In our banking example:

• Read Uncommitted can lead to seeing uncommitted or even potentially rolled-back transactions.
• Read Committed provides a more accurate view but can show different data if the same data is read multiple times in a transaction.
• Repeatable Read ensures consistency within a transaction but might miss concurrent changes.
• Serializable provides the highest level of data integrity but at the cost of concurrency, potentially leading to performance issues.

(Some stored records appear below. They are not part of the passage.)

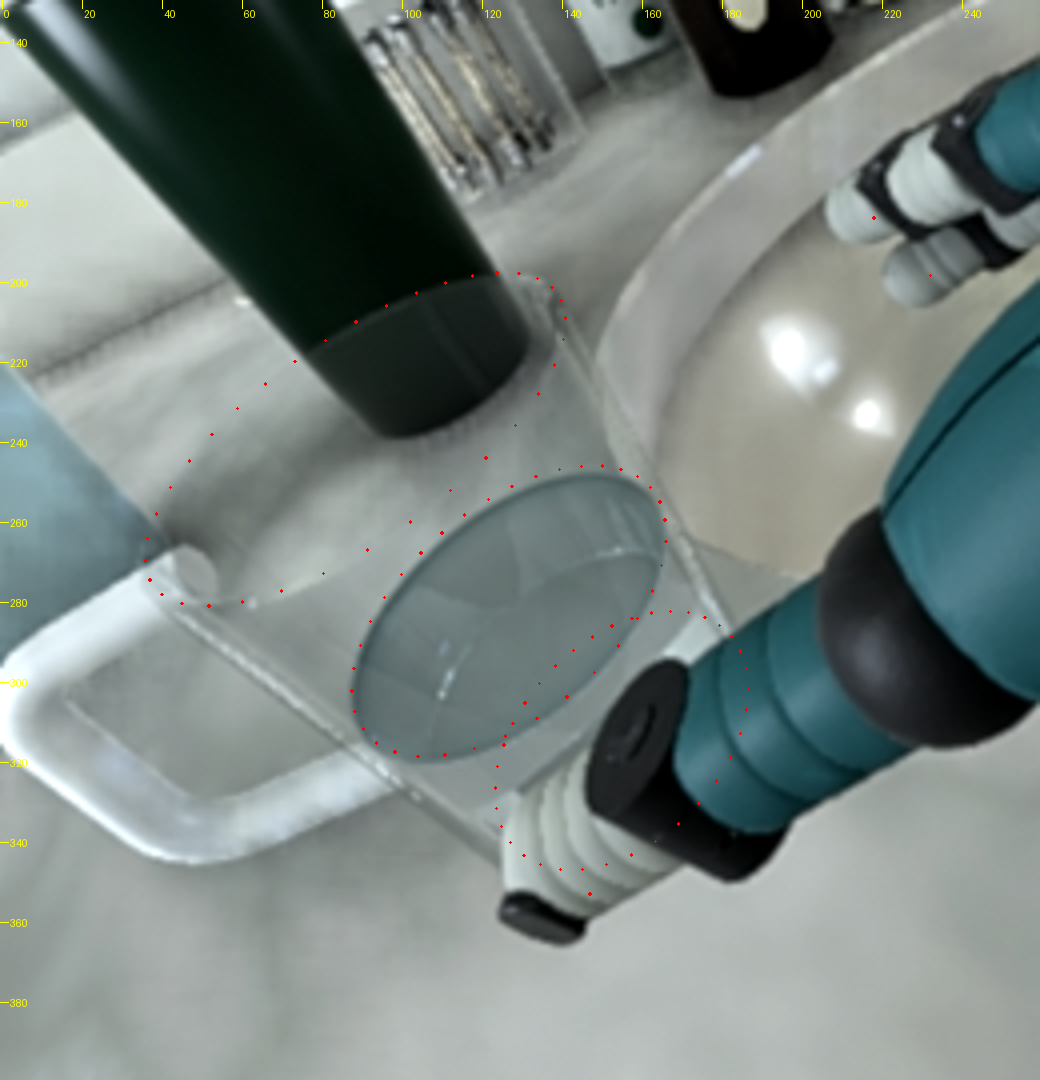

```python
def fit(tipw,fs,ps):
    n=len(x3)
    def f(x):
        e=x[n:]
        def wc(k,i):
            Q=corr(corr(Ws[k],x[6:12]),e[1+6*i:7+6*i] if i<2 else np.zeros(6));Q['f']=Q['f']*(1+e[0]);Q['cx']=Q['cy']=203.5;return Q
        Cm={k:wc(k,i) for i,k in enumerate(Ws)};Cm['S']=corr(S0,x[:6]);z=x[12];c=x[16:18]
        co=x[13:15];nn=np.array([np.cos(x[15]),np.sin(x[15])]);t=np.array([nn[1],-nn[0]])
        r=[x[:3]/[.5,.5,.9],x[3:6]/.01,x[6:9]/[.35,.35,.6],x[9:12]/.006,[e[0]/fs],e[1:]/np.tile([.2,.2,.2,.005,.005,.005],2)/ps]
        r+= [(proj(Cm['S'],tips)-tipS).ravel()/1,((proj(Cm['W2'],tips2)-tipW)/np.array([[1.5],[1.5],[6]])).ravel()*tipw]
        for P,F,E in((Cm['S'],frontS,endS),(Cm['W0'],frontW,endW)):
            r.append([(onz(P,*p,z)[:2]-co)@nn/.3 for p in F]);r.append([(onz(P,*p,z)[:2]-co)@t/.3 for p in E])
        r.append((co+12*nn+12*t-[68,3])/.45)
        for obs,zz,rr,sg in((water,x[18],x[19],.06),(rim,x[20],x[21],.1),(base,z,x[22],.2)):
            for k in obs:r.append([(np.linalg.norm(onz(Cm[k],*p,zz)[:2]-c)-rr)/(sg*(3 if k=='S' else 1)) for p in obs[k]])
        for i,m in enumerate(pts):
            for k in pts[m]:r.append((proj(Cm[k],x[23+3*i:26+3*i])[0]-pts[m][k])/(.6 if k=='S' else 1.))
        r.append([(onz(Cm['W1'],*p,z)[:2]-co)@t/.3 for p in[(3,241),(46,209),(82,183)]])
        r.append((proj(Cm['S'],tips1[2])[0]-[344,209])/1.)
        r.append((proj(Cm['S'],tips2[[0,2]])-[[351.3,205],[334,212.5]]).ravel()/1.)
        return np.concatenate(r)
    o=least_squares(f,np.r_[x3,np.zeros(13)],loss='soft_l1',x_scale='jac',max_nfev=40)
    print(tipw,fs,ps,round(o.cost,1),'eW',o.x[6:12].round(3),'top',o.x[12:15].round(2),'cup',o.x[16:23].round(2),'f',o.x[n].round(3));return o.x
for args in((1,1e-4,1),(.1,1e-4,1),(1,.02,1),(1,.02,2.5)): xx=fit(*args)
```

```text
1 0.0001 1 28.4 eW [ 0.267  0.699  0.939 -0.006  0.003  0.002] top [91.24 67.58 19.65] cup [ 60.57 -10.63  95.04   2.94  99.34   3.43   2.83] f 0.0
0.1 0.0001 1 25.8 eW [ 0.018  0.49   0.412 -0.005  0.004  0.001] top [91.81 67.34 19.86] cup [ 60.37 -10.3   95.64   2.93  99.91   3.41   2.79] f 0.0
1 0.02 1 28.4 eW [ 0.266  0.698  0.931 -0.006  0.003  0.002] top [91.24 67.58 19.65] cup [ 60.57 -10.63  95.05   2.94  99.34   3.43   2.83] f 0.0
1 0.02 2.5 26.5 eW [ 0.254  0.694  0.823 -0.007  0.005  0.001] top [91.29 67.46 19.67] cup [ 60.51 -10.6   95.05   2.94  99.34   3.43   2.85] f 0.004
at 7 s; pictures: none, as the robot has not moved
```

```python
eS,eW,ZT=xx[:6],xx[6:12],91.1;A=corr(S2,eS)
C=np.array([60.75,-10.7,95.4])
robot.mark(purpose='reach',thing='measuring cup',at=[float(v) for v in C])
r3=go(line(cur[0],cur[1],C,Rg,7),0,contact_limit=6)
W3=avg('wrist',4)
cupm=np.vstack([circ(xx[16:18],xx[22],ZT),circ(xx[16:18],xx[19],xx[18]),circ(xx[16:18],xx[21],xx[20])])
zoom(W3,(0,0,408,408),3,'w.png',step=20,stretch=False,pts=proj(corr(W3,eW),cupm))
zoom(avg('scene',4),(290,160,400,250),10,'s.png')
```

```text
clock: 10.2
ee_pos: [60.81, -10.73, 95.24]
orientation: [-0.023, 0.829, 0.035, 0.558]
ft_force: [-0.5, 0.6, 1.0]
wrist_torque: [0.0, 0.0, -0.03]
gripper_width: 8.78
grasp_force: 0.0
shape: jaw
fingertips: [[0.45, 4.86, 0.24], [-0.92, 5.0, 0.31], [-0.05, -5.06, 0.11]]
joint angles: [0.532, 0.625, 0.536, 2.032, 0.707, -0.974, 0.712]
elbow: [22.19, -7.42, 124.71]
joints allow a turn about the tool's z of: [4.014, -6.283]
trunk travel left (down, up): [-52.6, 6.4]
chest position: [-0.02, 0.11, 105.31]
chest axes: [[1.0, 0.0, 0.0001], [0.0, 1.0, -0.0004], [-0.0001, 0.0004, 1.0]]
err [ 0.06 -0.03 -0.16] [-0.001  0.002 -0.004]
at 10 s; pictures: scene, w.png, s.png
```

Each isolation level offers a different trade-off between accuracy of the data seen during transactions and the performance due to concurrency. The choice depends on the specific needs of the application – in banking, higher isolation is usually preferred to ensure data integrity.

Real-World Example #2

Imagine an online system where customers can select and book seats for a movie. We’ll focus on two customers, Emily and John, who are trying to book the last available seat for a popular movie at the same time.

Initial Condition:

• Available Seats: 1 seat remaining (Seat A10)

1. Read Uncommitted

• Emily’s Transaction: Begins a transaction to book Seat A10.
• John’s Transaction: Concurrently, checks available seats.
• Issue: With Read Uncommitted, John might see no seats available as Emily’s transaction is in progress, even though Emily hasn’t completed the booking yet. If Emily’s transaction fails or is rolled back, John will have seen a misleading “sold out” status.

2. Read Committed

• Emily’s Transaction: Attempts to book Seat A10 again.
• John’s Transaction: Checks for available seats after Emily’s transaction is committed.
• Outcome: John sees the correct “sold out” status only after Emily successfully books the seat. However, if John had checked the availability twice during his transaction, before and after Emily’s booking, he would see different statuses (1 seat available and then sold out), leading to a non-repeatable read.

3. Repeatable Read

• Emily’s Transaction: Tries to book Seat A10.
• John’s Transaction: Starts a transaction to check seat availability twice.
• Outcome: John sees the seat as available in both checks within his transaction, despite Emily booking it concurrently. This can lead to a situation where John tries to book the already booked seat, leading to a conflict or error later on (a phantom read issue).

4. Serializable

• Emily’s Transaction: Begins to book Seat A10.
• John’s Transaction: Tries to check the seat availability.
• Outcome: John’s transaction will wait until Emily’s transaction is completed. This ensures complete isolation and prevents John from seeing the seat as available when it’s actually being booked by Emily. However, this can slow down the system significantly if many users are trying to book tickets simultaneously.

Conclusion

In this movie theater ticket booking scenario:

• Read Uncommitted could falsely indicate no seats available while a booking is in progress.
• Read Committed ensures more accurate information but can still show fluctuating seat availability.
• Repeatable Read maintains consistent view within a transaction but risks missing real-time updates.
• Serializable ensures that users see the most accurate availability but might slow down the booking process due to sequential processing of transactions.